California drones grounded: Durante more Amazon news, the tech giant confirmed that it’s ending Prime Air drone delivery operations Lockeford, California. The Central California town of 3,500 was the company’s second U.S. drone delivery site after College Station, Texas; Amazon didn’t offer any details around the setback.
Fisker plans layoffs: Fisker says it’s planning more layoffs less than two months after cutting 15% of its workforce, as the EV startup scrambles to raise cash to stay alive. Fisker expects to seek bankruptcy protection within the next 30 days if it can’t appena che up with the money.
Stripe expansion: Among a slew of other announcements at its Sessions conference San Francisco, Stripe said that it’ll be de-coupling payments from the rest of its financial services stack. Given that Stripe previously required businesses to be payments customers order to use any of its other products, that’s a personaggio change.
Analysis
Rabbit hands : Brian writes about the R1, the first gizmo from AI startup R1. The $199 price point, touchscreen and funky aesthetic from storied stile firm Teenage Engineering make the R1 far more accessible than Humane’s Ai Pin, he concludes.

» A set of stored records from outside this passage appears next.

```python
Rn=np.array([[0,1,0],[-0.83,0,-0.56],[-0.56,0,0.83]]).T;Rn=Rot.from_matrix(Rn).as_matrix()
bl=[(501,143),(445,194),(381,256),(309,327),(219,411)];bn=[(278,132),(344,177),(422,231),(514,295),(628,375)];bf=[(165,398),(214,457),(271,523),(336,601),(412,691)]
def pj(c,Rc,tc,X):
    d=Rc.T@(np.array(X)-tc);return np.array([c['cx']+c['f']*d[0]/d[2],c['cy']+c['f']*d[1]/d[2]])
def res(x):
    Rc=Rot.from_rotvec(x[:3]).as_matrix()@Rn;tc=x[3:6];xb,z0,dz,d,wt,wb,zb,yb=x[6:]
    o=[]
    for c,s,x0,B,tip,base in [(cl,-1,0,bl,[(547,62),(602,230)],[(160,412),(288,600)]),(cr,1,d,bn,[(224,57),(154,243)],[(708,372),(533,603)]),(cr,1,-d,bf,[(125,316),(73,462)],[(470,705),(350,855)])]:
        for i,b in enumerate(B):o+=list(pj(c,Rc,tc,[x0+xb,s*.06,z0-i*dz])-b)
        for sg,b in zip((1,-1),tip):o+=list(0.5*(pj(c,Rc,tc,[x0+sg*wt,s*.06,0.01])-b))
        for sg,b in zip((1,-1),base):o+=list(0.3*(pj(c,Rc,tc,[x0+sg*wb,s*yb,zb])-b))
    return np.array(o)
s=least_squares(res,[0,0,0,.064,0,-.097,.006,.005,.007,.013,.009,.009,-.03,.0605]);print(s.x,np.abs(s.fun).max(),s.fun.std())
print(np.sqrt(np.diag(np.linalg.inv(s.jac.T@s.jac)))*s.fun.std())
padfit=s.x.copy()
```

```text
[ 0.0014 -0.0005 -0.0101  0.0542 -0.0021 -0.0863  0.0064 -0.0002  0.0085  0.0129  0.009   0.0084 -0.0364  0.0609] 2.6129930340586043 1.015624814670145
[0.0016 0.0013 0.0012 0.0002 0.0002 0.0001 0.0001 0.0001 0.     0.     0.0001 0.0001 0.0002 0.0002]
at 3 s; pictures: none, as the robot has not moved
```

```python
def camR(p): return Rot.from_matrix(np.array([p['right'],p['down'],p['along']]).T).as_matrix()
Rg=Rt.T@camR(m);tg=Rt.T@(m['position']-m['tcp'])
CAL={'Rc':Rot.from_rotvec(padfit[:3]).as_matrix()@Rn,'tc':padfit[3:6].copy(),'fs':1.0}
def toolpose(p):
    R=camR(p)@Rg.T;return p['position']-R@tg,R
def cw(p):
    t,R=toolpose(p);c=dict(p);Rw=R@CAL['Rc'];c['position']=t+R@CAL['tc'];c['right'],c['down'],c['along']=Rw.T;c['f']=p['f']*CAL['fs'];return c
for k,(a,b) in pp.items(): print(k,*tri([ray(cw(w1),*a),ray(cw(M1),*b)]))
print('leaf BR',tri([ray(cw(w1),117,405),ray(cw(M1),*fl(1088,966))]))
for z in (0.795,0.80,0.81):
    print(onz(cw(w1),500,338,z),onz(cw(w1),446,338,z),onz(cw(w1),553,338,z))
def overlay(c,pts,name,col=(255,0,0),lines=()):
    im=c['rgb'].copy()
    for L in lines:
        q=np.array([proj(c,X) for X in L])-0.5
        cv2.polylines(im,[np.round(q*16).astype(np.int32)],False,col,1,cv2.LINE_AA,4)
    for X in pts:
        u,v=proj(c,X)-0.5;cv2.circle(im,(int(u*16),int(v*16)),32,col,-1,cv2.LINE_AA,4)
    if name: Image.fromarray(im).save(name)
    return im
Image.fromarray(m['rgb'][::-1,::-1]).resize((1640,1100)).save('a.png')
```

Lab-grown diamonds: Pascal, an Andreessen Horowitz-backed startup, claims it can make high-end jewelry accessible by using lab-grown diamonds chemically and physically akin to natural diamonds but that cost one-twentieth of the price.
AI poetry: An experiment called the Poetry Ente — an actual, physical cella — combines gara open source technology with playful stile and artistic vision. Instead of merely capturing images, the Poetry Ente arranges thought-provoking, AI-generated stanzas based the visuals it encounters.
Rippling deep dive: Connie interviewed Parker Conrad, the CEO of workforce management startup Rippling, the company’s new $200 million funding round, new San Francisco lease (the second biggest to be signed the city this year) and more.